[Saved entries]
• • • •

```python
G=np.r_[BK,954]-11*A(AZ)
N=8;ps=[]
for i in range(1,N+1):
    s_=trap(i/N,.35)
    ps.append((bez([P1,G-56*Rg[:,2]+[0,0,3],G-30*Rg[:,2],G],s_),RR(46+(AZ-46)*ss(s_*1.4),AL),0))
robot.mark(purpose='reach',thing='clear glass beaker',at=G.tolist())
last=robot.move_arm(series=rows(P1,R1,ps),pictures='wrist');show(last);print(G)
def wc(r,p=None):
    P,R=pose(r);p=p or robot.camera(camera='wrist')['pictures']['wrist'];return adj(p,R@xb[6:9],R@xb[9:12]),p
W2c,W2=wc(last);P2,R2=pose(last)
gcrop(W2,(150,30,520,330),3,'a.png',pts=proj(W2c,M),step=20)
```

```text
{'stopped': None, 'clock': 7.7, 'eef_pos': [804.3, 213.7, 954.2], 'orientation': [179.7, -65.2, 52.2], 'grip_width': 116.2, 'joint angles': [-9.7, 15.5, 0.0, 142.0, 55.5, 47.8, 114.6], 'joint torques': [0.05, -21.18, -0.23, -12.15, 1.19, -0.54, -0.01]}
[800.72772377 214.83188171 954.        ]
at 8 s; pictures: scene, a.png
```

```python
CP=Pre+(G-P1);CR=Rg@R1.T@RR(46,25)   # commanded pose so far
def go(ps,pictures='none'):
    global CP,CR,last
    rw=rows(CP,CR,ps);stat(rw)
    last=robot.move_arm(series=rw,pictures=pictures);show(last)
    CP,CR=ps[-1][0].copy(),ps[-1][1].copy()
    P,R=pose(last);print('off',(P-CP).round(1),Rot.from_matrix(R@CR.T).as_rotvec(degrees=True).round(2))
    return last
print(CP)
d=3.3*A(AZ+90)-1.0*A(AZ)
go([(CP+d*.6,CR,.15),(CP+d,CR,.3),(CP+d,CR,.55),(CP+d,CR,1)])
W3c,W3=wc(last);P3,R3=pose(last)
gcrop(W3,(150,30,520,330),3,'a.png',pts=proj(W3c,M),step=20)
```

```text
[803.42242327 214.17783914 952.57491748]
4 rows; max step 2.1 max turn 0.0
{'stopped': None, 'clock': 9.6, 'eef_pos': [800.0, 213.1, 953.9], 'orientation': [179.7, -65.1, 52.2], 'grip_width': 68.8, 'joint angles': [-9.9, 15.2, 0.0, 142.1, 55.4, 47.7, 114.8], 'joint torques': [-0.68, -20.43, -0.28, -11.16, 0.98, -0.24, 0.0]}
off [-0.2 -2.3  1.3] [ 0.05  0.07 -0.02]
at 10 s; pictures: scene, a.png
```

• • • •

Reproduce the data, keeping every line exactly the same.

```python
G=np.r_[BK,954]-11*A(AZ)
N=8;ps=[]
for i in range(1,N+1):
    s_=trap(i/N,.35)
    ps.append((bez([P1,G-56*Rg[:,2]+[0,0,3],G-30*Rg[:,2],G],s_),RR(46+(AZ-46)*ss(s_*1.4),AL),0))
robot.mark(purpose='reach',thing='clear glass beaker',at=G.tolist())
last=robot.move_arm(series=rows(P1,R1,ps),pictures='wrist');show(last);print(G)
def wc(r,p=None):
    P,R=pose(r);p=p or robot.camera(camera='wrist')['pictures']['wrist'];return adj(p,R@xb[6:9],R@xb[9:12]),p
W2c,W2=wc(last);P2,R2=pose(last)
gcrop(W2,(150,30,520,330),3,'a.png',pts=proj(W2c,M),step=20)
```

```text
{'stopped': None, 'clock': 7.7, 'eef_pos': [804.3, 213.7, 954.2], 'orientation': [179.7, -65.2, 52.2], 'grip_width': 116.2, 'joint angles': [-9.7, 15.5, 0.0, 142.0, 55.5, 47.8, 114.6], 'joint torques': [0.05, -21.18, -0.23, -12.15, 1.19, -0.54, -0.01]}
[800.72772377 214.83188171 954.        ]
at 8 s; pictures: scene, a.png
```

```python
CP=Pre+(G-P1);CR=Rg@R1.T@RR(46,25)   # commanded pose so far
def go(ps,pictures='none'):
    global CP,CR,last
    rw=rows(CP,CR,ps);stat(rw)
    last=robot.move_arm(series=rw,pictures=pictures);show(last)
    CP,CR=ps[-1][0].copy(),ps[-1][1].copy()
    P,R=pose(last);print('off',(P-CP).round(1),Rot.from_matrix(R@CR.T).as_rotvec(degrees=True).round(2))
    return last
print(CP)
d=3.3*A(AZ+90)-1.0*A(AZ)
go([(CP+d*.6,CR,.15),(CP+d,CR,.3),(CP+d,CR,.55),(CP+d,CR,1)])
W3c,W3=wc(last);P3,R3=pose(last)
gcrop(W3,(150,30,520,330),3,'a.png',pts=proj(W3c,M),step=20)
```

```text
[803.42242327 214.17783914 952.57491748]
4 rows; max step 2.1 max turn 0.0
{'stopped': None, 'clock': 9.6, 'eef_pos': [800.0, 213.1, 953.9], 'orientation': [179.7, -65.1, 52.2], 'grip_width': 68.8, 'joint angles': [-9.9, 15.2, 0.0, 142.1, 55.4, 47.7, 114.8], 'joint torques': [-0.68, -20.43, -0.28, -11.16, 0.98, -0.24, 0.0]}
off [-0.2 -2.3  1.3] [ 0.05  0.07 -0.02]
at 10 s; pictures: scene, a.png
```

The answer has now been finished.